А на следующий день на ее месте лежала старуха с испуганным жабьим лицом — что-то неподвижно пучеглазое, пупырчатое, большеротое, с колотящимся зобом.
Простимся!
Прости и ты, мой неродившийся ребенок. Почему я боялся этого? Света, прости! Страшился вглядывания в свое лицо? Как делал сам… Отец, я знаю, ты ворочаешься во мне частью своего естества. Отец! Ведь не только же выемка от тебя осталась на моем любимом кожаном кресле.

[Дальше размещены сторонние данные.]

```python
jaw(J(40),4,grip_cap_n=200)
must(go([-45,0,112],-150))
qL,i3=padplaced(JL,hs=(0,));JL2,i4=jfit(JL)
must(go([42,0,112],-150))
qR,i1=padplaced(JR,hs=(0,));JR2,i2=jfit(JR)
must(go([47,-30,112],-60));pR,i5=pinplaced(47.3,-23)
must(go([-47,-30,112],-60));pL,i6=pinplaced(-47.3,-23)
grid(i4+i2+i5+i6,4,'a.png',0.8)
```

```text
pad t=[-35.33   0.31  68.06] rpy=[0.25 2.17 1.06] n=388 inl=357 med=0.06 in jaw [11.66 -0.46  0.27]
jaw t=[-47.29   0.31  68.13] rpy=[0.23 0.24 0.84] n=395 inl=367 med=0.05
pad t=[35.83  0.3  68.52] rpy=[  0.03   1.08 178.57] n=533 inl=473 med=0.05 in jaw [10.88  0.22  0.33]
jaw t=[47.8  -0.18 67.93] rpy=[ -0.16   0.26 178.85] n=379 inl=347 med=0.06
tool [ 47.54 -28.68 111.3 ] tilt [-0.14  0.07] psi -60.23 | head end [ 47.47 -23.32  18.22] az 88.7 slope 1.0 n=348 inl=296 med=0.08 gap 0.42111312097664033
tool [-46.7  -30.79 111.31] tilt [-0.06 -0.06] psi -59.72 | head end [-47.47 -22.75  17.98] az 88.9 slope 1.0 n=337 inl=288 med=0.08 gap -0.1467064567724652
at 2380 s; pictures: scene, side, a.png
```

Я люблю… любил сидеть в нем, расположив руки на глянцевито потертых подлокотниках. Плюхнешься, бывало, на сиденье, оно полсекунды крепится, потом медленно уминается, осаживается под тобой, с шипеньем и оханьем выпуская воздух — и-и-у-у-ффф, а встанешь, оно с всасывающим присвистом снова заплывает воздухом, наливается, точно ямочка, продавленная пальцем на отечном лице сердечника, но выправляется не до конца, а держит посредине эту самую вмятину с потертой по краям кожей. Лунка, впадинка на сиденье кресла — ужель это все, что осталось от человека? Ты сам знаешь, что нет.
Сколько раз, сделав что-то очень дурное, постыдное, ты оказывался в этом кресле у письменного стола и вперял испытующий взгляд в отцову фотографию. Я родился через месяц и пять дней после его смерти. Я его не видел. На фотографии он мне нравился. Сидит на скамейке, улыбчиво щурится на солнце, в ногах его любимая легавая собака, на ее голове его рука. Сколько раз я разглядывал эту фотографию с благоговением, восторгом, с гримасой недоверия, с грустью… Возраст подкатил меня к тому, что, вот, смотрю испытующе. Ни разу не видеть этого человека и быть так связанным с ним!